The same Cork-era thinking produced the licensed insolvency practitioner, a profession that barely existed before 1986. By requiring that trustees and arrangement supervisors hold a licence and carry professional indemnity cover, the 1986 Act tried to raise standards and reduce the abuses that had grown up around earlier, lightly regulated practice. That professionalisation is why the modern field combines lawyers, who advise on rights and disputes, with accountants and specialist practitioners, who take the formal appointments. The split is visible in how firms describe themselves and in how their work tends to be grouped when it is catalogued for the public, which is also why business directories that list bankruptcy law firms separate the legal advisers from the licensed practitioners.

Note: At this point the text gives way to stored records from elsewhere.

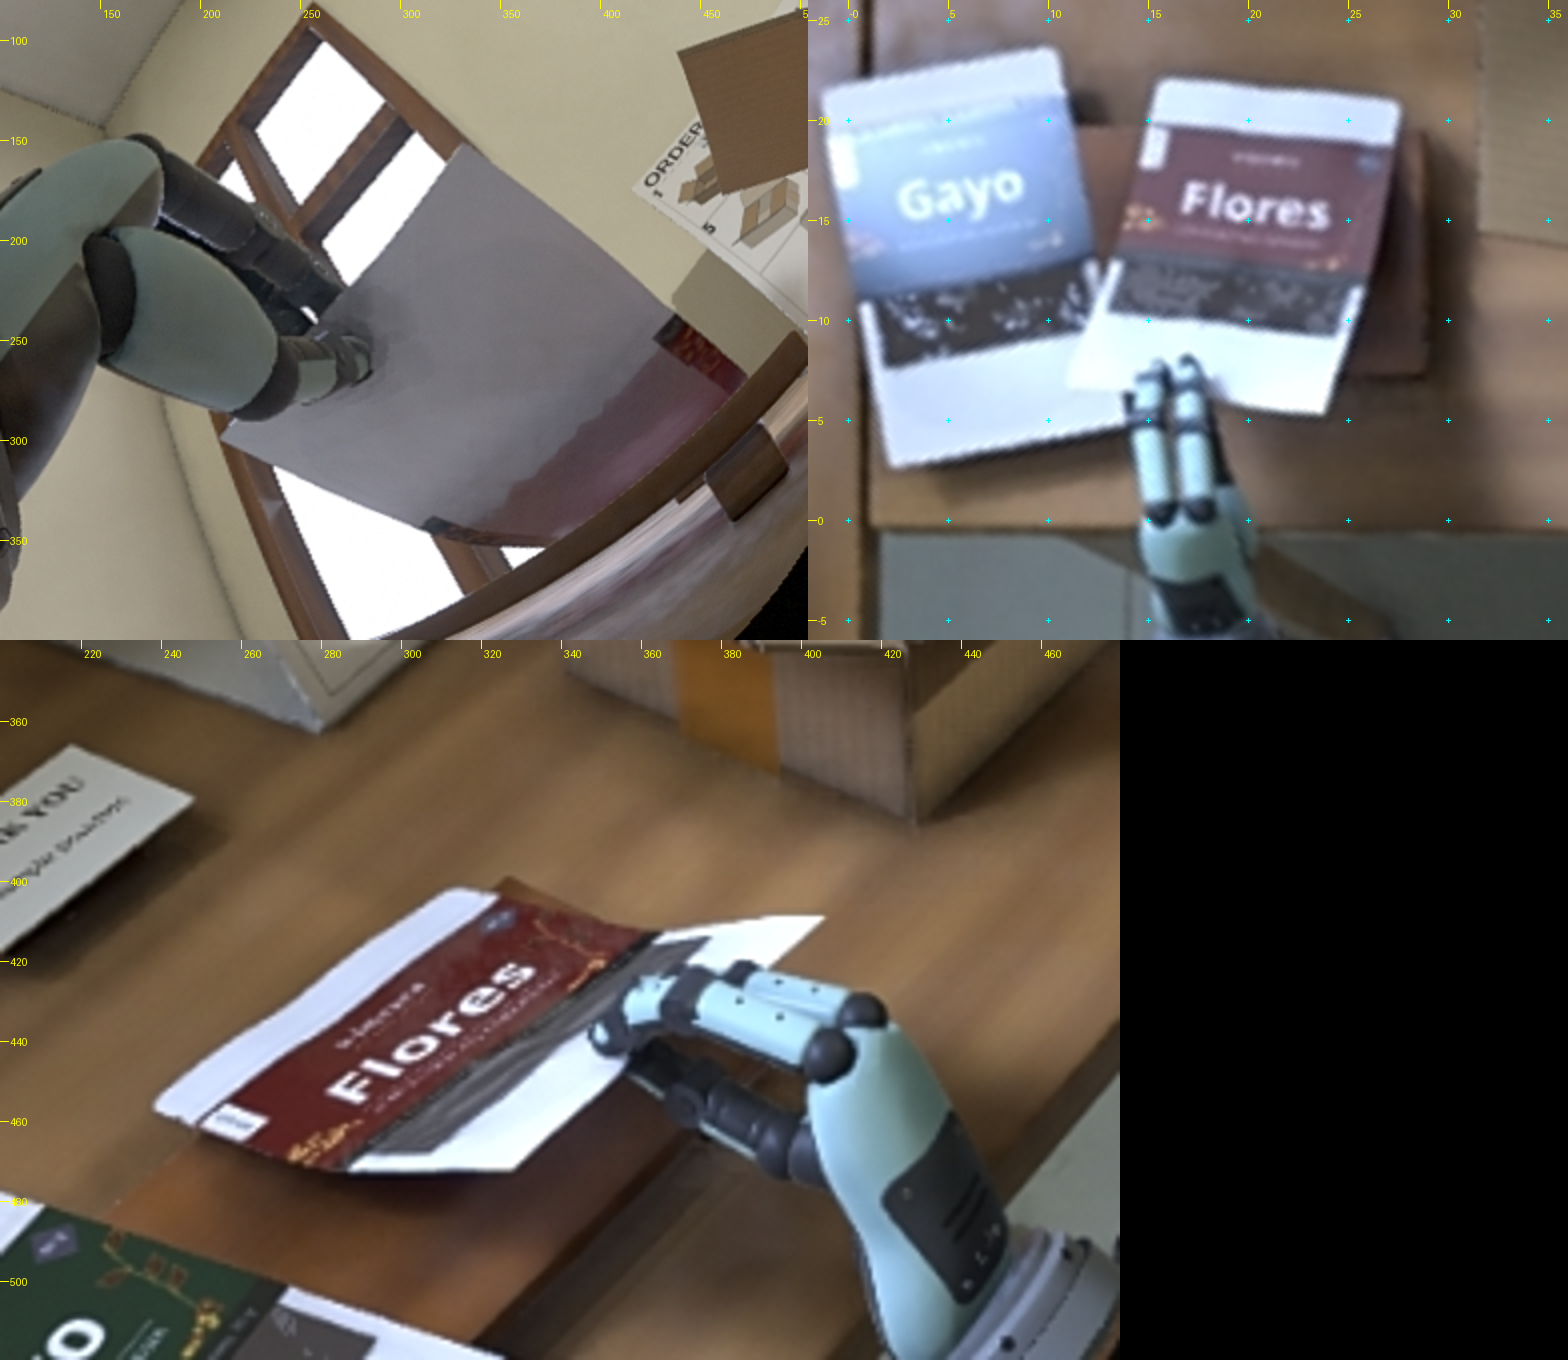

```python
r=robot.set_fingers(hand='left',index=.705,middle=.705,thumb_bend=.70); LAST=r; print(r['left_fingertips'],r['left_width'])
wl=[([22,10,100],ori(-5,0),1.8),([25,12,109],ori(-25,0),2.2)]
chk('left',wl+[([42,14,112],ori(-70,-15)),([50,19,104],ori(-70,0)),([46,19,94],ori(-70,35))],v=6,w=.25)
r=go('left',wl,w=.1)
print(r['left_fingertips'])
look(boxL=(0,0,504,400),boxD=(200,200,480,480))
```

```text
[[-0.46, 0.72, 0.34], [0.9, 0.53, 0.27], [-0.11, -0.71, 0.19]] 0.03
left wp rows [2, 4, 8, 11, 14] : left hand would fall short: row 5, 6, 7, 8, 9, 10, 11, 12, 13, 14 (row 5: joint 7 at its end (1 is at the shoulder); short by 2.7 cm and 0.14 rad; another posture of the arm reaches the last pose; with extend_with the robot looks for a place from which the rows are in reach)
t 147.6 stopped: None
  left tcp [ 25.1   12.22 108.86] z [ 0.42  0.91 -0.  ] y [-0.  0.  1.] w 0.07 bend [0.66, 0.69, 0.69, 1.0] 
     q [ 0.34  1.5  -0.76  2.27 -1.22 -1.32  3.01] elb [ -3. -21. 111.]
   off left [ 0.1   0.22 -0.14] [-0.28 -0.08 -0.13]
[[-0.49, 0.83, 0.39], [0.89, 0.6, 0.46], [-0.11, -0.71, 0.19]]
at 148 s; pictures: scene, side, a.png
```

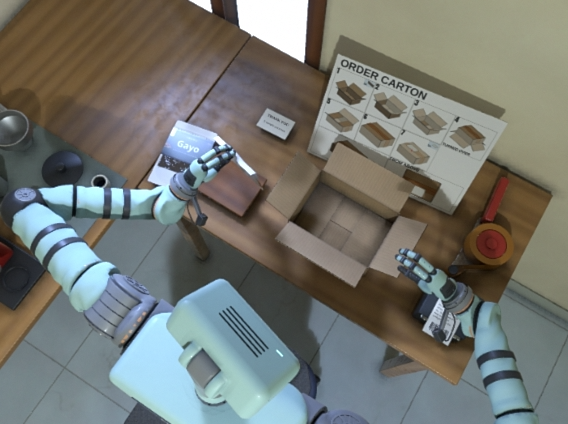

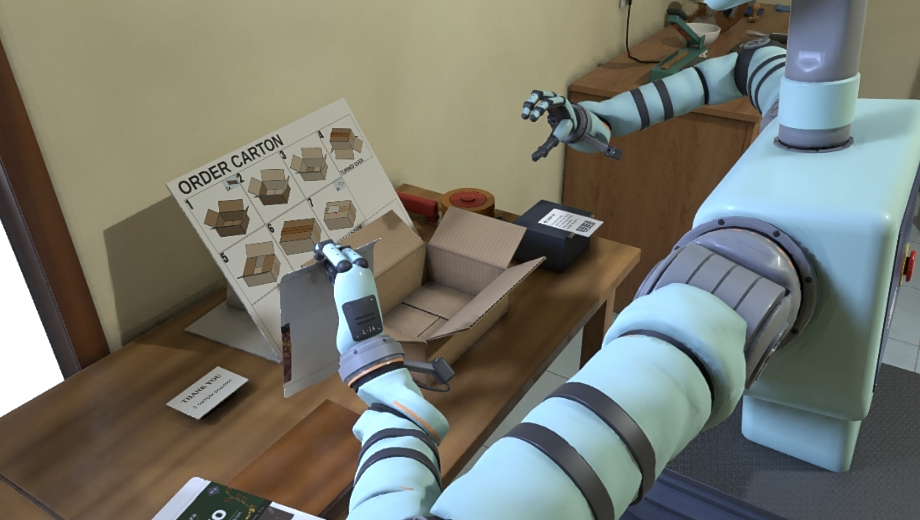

The main personal insolvency routes
Bankruptcy is only one of several formal options, and a competent adviser will explain all of them before recommending any. The three statutory routes most often discussed are bankruptcy itself, the Individual Voluntary Arrangement, and the Debt Relief Order. Each suits a different financial situation, and the differences in cost, duration, and effect on assets are large. This is one reason a curated bankruptcy law directory is useful: it gathers advisers who can talk a client through the comparison rather than steering everyone toward a single product. Among UK business directories that list bankruptcy law firms, the better ones distinguish between regulated insolvency practitioners and general debt advice services.
A Debt Relief Order is the lightest of the three and is designed for people with low income, few assets, and relatively small debts. Following changes announced in the Spring Budget and brought into force during 2024, the qualifying debt ceiling rose from thirty thousand to fifty thousand pounds, the permitted vehicle value rose from two thousand to four thousand pounds, and the ninety pound application fee was removed entirely (Insolvency Service, 2024). A Debt Relief Order normally lasts twelve months, during which listed creditors cannot pursue the debts, and at the end the qualifying debts are written off. Applications are made through an approved intermediary, usually a debt adviser at a charity, rather than directly by the individual.

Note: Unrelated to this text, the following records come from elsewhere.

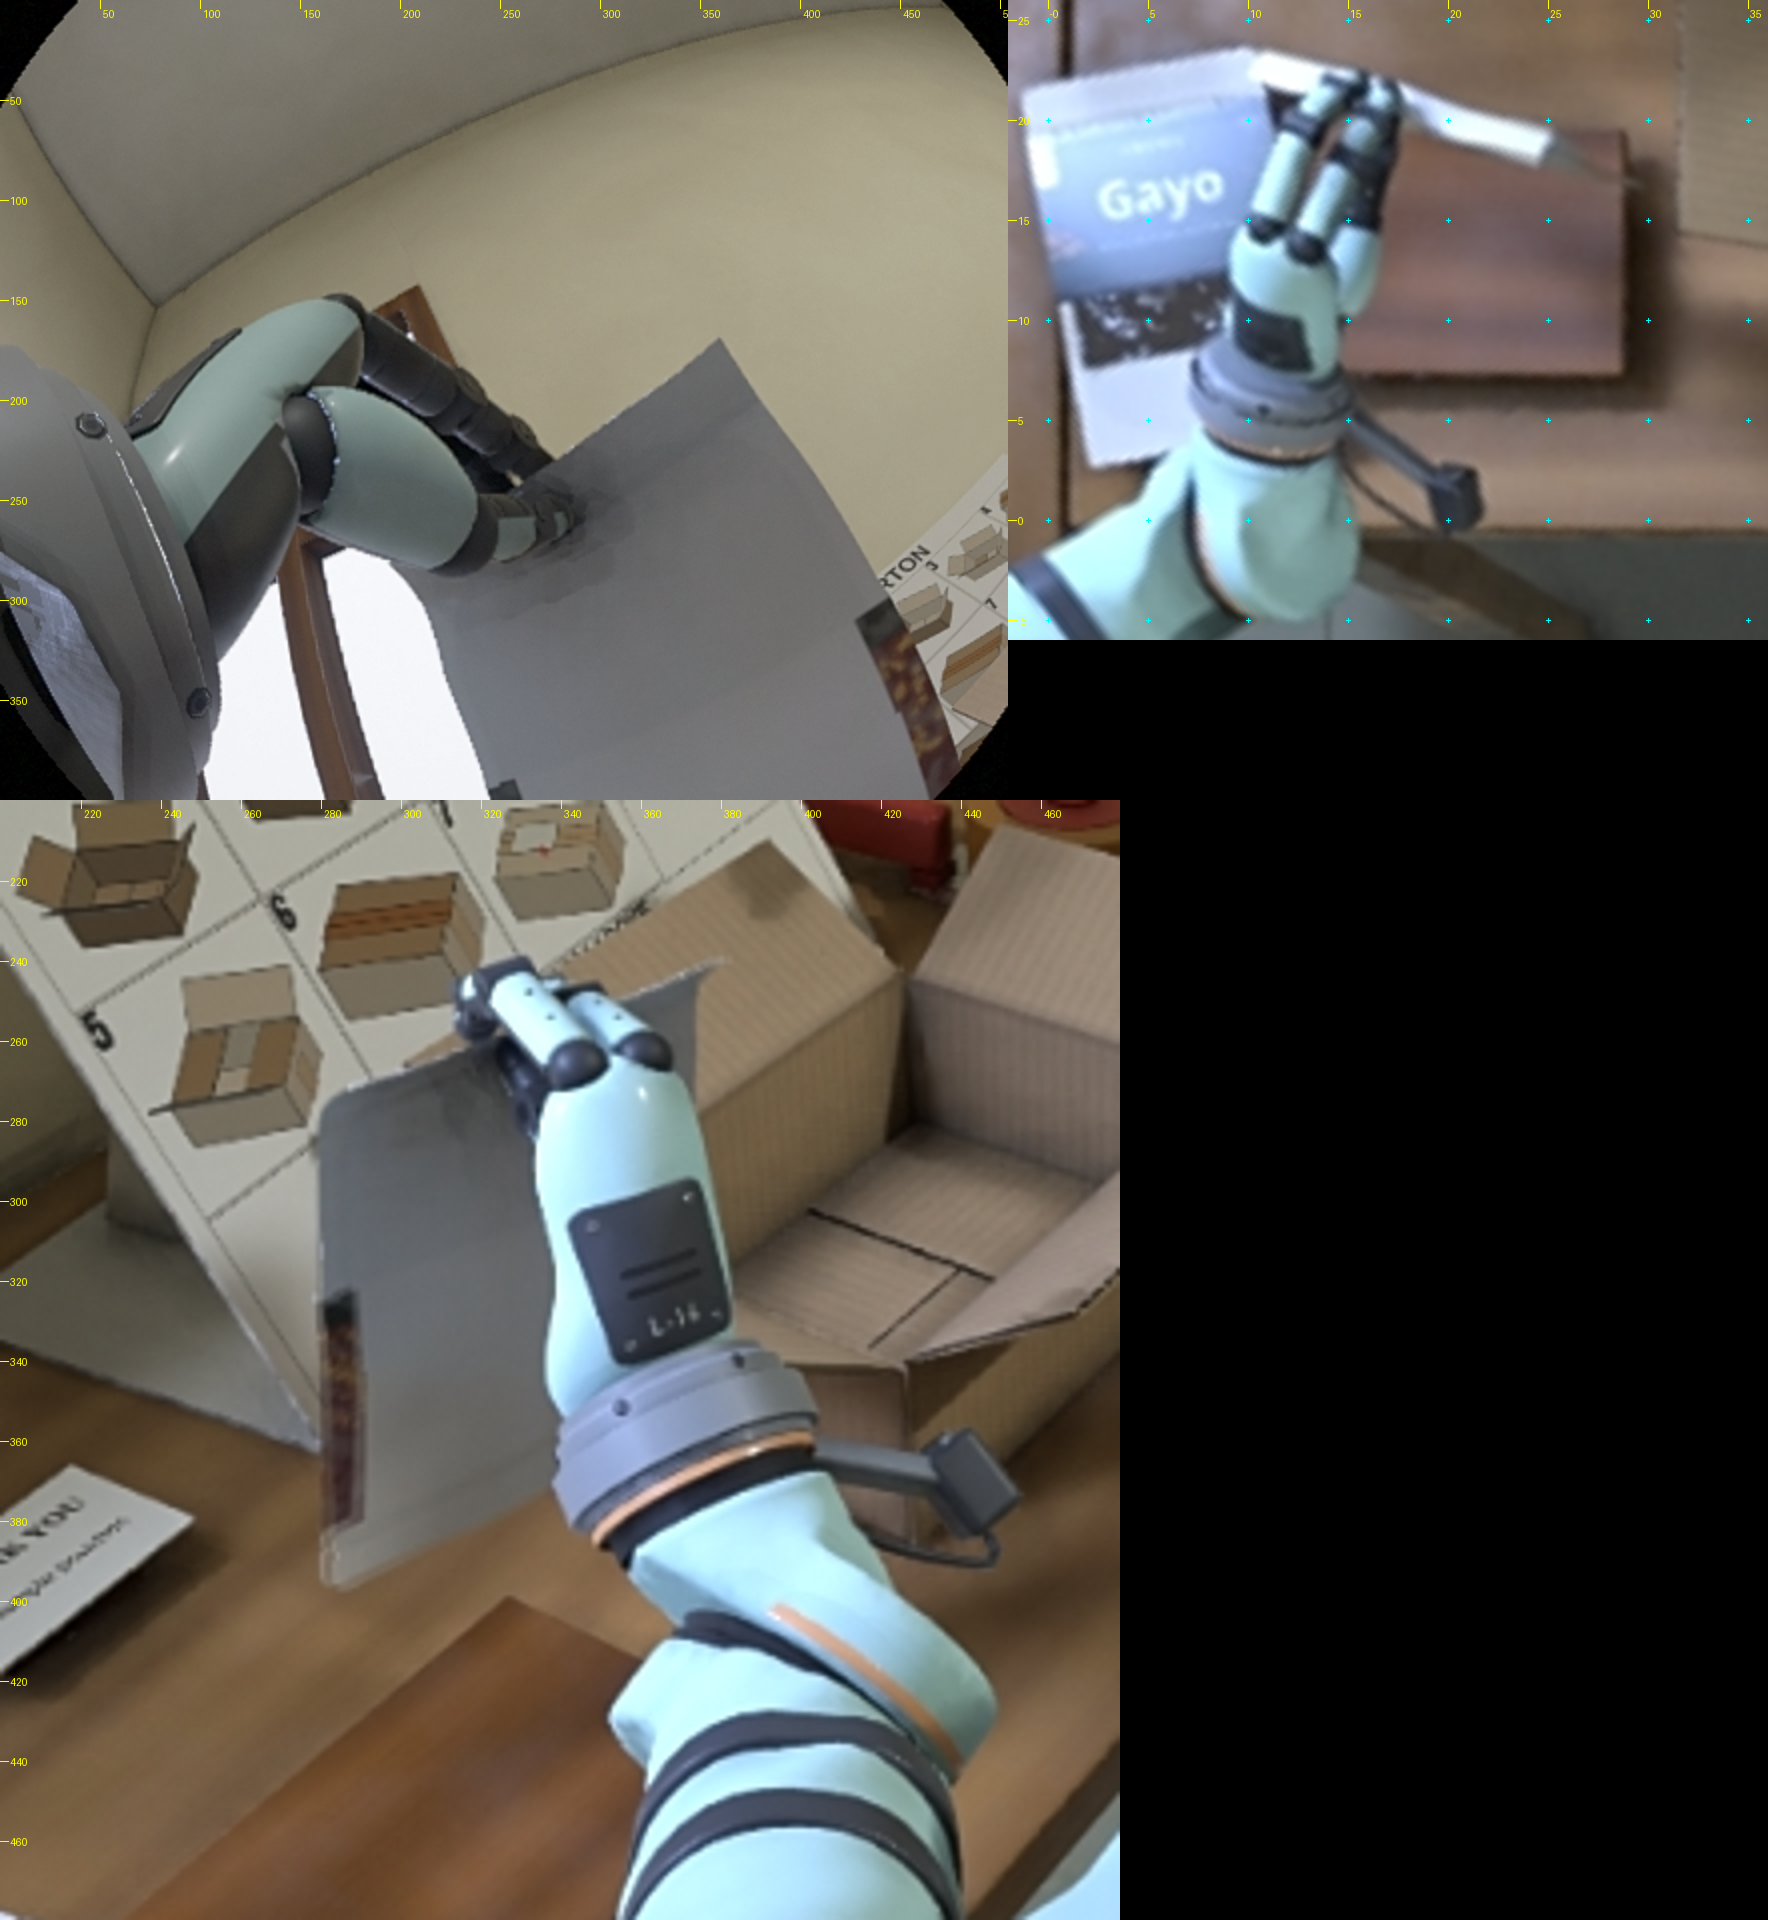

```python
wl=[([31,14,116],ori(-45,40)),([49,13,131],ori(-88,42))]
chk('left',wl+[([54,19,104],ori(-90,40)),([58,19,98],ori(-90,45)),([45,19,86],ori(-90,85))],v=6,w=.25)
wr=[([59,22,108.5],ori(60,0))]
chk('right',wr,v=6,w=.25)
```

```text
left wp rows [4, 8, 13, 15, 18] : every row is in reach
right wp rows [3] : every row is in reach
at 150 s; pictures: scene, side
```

An Individual Voluntary Arrangement is a legally binding agreement between a debtor and their creditors, supervised by a licensed insolvency practitioner. The debtor typically pays an affordable monthly sum over a set period, often five years, after which any remaining included debt is written off. Because an IVA avoids the asset surrender and public stigma some associate with bankruptcy, it has become the most common formal route. In 2024 IVAs made up about fifty-seven per cent of individual insolvencies in England and Wales, Debt Relief Orders about thirty-seven per cent, and bankruptcies only about six per cent (Insolvency Service, 2025). Those proportions are why business directories that list bankruptcy law companies often see heavy demand for IVA expertise in particular.
Bankruptcy remains the right answer in some cases, particularly where debts are large, there is little prospect of repayment, and the individual has few assets worth protecting. The current fee to apply for one's own bankruptcy through the adjudicator is six hundred and eighty pounds, payable as part of the online application. A creditor can petition for a debtor's bankruptcy where the undisputed debt is at least five thousand pounds. Once the order is made, the trustee may agree an Income Payments Agreement, under which the bankrupt contributes part of any surplus income for up to three years, a structure introduced by the Enterprise Act 2002 and retained since.

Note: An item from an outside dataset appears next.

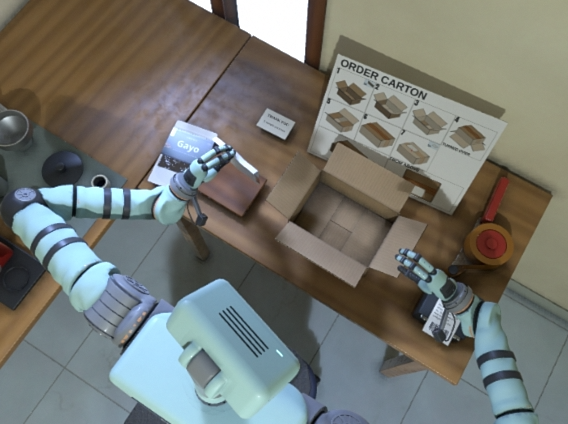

The relative use of these procedures has shifted over the past decade. Bankruptcies, once the dominant form of personal insolvency, have fallen to a small minority of cases, while IVAs grew rapidly through the 2010s before easing back from the record numbers seen between 2018 and 2022. Debt Relief Orders reached their highest monthly totals on record after the 2024 reforms removed the application fee and lifted the debt and vehicle thresholds (Insolvency Service, 2025). Commentators link these movements to the cost of living, the price of credit, and the accessibility of each route rather than to any single cause. For a person trying to choose, popularity is not the same as suitability, and the right procedure depends on individual circumstances. An adviser will look at income, assets, the type and size of the debts, and personal priorities such as keeping a home or protecting a trade before pointing toward bankruptcy, an arrangement, or an order.
There are also informal and non-statutory options that sit outside the three main procedures. A Debt Management Plan is an informal agreement, often arranged through a charity or a commercial firm, under which a person repays debts at a reduced rate without any court involvement; it is not legally binding and does not write off debt. Administration Orders and the newer Breathing Space scheme, formally the Debt Respite Scheme introduced in 2021, give temporary protection from creditor action while a person gets advice or sets up a plan. Breathing Space pauses most enforcement and interest for a set period, giving room to consider whether a formal insolvency route is needed. Advisers weigh these lighter options before recommending anything as serious as bankruptcy.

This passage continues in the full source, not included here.